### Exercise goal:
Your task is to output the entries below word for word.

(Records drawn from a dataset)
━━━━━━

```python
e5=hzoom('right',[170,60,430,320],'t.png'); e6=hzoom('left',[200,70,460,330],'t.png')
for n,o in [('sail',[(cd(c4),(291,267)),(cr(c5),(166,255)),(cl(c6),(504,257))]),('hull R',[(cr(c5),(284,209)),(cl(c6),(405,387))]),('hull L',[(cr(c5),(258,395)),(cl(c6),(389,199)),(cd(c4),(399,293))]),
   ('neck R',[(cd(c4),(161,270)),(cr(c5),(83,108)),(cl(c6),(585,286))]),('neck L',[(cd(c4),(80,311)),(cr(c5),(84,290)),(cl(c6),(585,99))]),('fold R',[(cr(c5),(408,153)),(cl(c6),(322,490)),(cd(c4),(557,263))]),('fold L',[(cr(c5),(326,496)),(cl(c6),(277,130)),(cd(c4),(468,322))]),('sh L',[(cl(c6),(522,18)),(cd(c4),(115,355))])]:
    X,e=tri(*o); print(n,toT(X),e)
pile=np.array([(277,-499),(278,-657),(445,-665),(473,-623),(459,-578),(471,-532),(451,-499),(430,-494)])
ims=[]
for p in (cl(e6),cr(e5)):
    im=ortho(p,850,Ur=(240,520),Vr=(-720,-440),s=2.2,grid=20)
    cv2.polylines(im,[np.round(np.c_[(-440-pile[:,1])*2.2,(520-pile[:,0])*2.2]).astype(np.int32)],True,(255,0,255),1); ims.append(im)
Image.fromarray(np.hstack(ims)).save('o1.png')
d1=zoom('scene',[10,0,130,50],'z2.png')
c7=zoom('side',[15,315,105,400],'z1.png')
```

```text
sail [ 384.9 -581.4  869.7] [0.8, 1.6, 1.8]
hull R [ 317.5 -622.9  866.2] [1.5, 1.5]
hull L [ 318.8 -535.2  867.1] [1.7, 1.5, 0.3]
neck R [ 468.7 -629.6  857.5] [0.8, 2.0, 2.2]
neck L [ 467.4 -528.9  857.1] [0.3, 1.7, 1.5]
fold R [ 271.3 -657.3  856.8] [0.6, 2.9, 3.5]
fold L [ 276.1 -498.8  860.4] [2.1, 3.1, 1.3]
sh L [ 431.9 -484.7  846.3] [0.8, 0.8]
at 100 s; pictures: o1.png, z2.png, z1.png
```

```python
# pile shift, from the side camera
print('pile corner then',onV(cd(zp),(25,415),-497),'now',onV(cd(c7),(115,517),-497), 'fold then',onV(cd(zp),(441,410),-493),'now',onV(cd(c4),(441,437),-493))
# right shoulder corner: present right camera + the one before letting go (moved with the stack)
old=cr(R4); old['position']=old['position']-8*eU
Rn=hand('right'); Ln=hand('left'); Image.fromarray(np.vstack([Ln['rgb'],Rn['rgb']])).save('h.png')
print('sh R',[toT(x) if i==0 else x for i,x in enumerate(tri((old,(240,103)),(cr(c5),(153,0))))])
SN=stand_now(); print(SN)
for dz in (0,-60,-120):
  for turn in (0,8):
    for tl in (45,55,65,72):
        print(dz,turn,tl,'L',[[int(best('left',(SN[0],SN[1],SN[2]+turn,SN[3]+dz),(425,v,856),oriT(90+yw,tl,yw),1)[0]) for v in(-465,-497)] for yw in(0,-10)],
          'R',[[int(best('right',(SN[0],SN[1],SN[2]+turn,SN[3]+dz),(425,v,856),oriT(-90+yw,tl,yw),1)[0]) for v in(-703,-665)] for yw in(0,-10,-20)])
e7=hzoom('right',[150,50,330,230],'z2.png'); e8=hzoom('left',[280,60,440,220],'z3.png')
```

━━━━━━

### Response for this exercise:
```python
e5=hzoom('right',[170,60,430,320],'t.png'); e6=hzoom('left',[200,70,460,330],'t.png')
for n,o in [('sail',[(cd(c4),(291,267)),(cr(c5),(166,255)),(cl(c6),(504,257))]),('hull R',[(cr(c5),(284,209)),(cl(c6),(405,387))]),('hull L',[(cr(c5),(258,395)),(cl(c6),(389,199)),(cd(c4),(399,293))]),
   ('neck R',[(cd(c4),(161,270)),(cr(c5),(83,108)),(cl(c6),(585,286))]),('neck L',[(cd(c4),(80,311)),(cr(c5),(84,290)),(cl(c6),(585,99))]),('fold R',[(cr(c5),(408,153)),(cl(c6),(322,490)),(cd(c4),(557,263))]),('fold L',[(cr(c5),(326,496)),(cl(c6),(277,130)),(cd(c4),(468,322))]),('sh L',[(cl(c6),(522,18)),(cd(c4),(115,355))])]:
    X,e=tri(*o); print(n,toT(X),e)
pile=np.array([(277,-499),(278,-657),(445,-665),(473,-623),(459,-578),(471,-532),(451,-499),(430,-494)])
ims=[]
for p in (cl(e6),cr(e5)):
    im=ortho(p,850,Ur=(240,520),Vr=(-720,-440),s=2.2,grid=20)
    cv2.polylines(im,[np.round(np.c_[(-440-pile[:,1])*2.2,(520-pile[:,0])*2.2]).astype(np.int32)],True,(255,0,255),1); ims.append(im)
Image.fromarray(np.hstack(ims)).save('o1.png')
d1=zoom('scene',[10,0,130,50],'z2.png')
c7=zoom('side',[15,315,105,400],'z1.png')
```

```text
sail [ 384.9 -581.4  869.7] [0.8, 1.6, 1.8]
hull R [ 317.5 -622.9  866.2] [1.5, 1.5]
hull L [ 318.8 -535.2  867.1] [1.7, 1.5, 0.3]
neck R [ 468.7 -629.6  857.5] [0.8, 2.0, 2.2]
neck L [ 467.4 -528.9  857.1] [0.3, 1.7, 1.5]
fold R [ 271.3 -657.3  856.8] [0.6, 2.9, 3.5]
fold L [ 276.1 -498.8  860.4] [2.1, 3.1, 1.3]
sh L [ 431.9 -484.7  846.3] [0.8, 0.8]
at 100 s; pictures: o1.png, z2.png, z1.png
```

```python
# pile shift, from the side camera
print('pile corner then',onV(cd(zp),(25,415),-497),'now',onV(cd(c7),(115,517),-497), 'fold then',onV(cd(zp),(441,410),-493),'now',onV(cd(c4),(441,437),-493))
# right shoulder corner: present right camera + the one before letting go (moved with the stack)
old=cr(R4); old['position']=old['position']-8*eU
Rn=hand('right'); Ln=hand('left'); Image.fromarray(np.vstack([Ln['rgb'],Rn['rgb']])).save('h.png')
print('sh R',[toT(x) if i==0 else x for i,x in enumerate(tri((old,(240,103)),(cr(c5),(153,0))))])
SN=stand_now(); print(SN)
for dz in (0,-60,-120):
  for turn in (0,8):
    for tl in (45,55,65,72):
        print(dz,turn,tl,'L',[[int(best('left',(SN[0],SN[1],SN[2]+turn,SN[3]+dz),(425,v,856),oriT(90+yw,tl,yw),1)[0]) for v in(-465,-497)] for yw in(0,-10)],
          'R',[[int(best('right',(SN[0],SN[1],SN[2]+turn,SN[3]+dz),(425,v,856),oriT(-90+yw,tl,yw),1)[0]) for v in(-703,-665)] for yw in(0,-10,-20)])
e7=hzoom('right',[150,50,330,230],'z2.png'); e8=hzoom('left',[280,60,440,220],'z3.png')
```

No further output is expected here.